Monday, Apr. 14, 1952

More Bounce

Alfred N. (for Nu*) Steele is a 51-year-old executive who keeps a bottle on his desk and takes frequent swigs from it, even when he has visitors in his office. The bottle contains Pepsi-Cola, the drink that Steele took over two years ago when Walter Mack was kicked upstairs to chairman (later he left the company). At the time, Pepsi had gone flat: earnings were down 78% from their peak, dividends had been stopped. Since then, President Steele has proved that he has plenty of bounce to every ounce of his 208 Ibs. Last week he reported that in 1951 Pepsi-Cola Co. grossed $47,000,000 and more than doubled its net to $2.6 million (45-c- a share). This year's earnings, he added, should be still higher--and President Steele thinks that dividends may be resumed later this year.

Crystal Balls. A veteran adman and onetime vice president in charge of sales at Coca-Cola, Steele knew what was wrong with Pepsi when he took over. The accounting system was so slipshod that management did not even know the production figures of some of its biggest bottlers, or the breakdown of its costs. Says Steele: "They were operating by gazing into a crystal ball." Steele brought in a bunch of old Coca-Cola hands, set up a detailed method of cost accounting. He slashed costs by eliminating executive bonuses (he incorporated his own in his $96,000-a-year salary), whacking out dead wood, liquidating expensive sales con tracts, and cutting out the company's scholarships and art contests.
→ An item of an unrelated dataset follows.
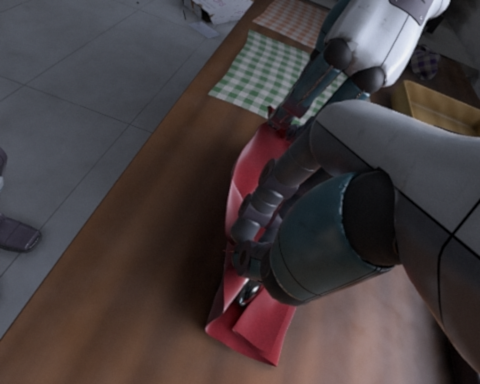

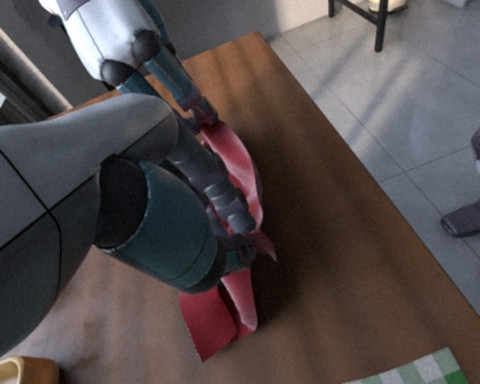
He also lopped off a bottle-cap factory and a Cuban sugar plantation, because "our business is selling Pepsi." Steele won favor with bottlers with a new national ad campaign, including Faye Emerson on TV. As her neckline plunged, sales soared.

He split the cost with bottlers on their local advertising, helped them buy more trucks and bottles to fill the peak hot weather sales. He bought and revamped 17 bottling plants at a cost of $13 million, sold some of them to new bottlers, added more flavoring to his drink. To keep Pepsi uniform in all its 487 U.S.

bottling plants, he sent out mobile testing laboratories.

Movie Houses. The old management had frowned on selling Pepsi in vending machines; under Steele, 42,000 were add ed in 1951 alone. As a vice president at Coca-Cola, Steele had pushed Coke in movie houses. Now, he persuaded some of his old friends such as National Theaters Corp.'s Charles P. Skouras to put in Pepsi instead. Abroad, Steele moved into five new countries, bringing Pepsi's foreign markets to 44, and got some important people to push his product. (The Cairo bottler, for example, has close Farouk connections.) Pepsi-Cola's sales are still only 21% of Coca-Cola's, but Steele is not discouraged by that. Sales are at a rate of 130 million cases a year now, up 40% since Steele took over. Al Steele's goal is to double the figure.

*After his father's college fraternity, Sigma Nu.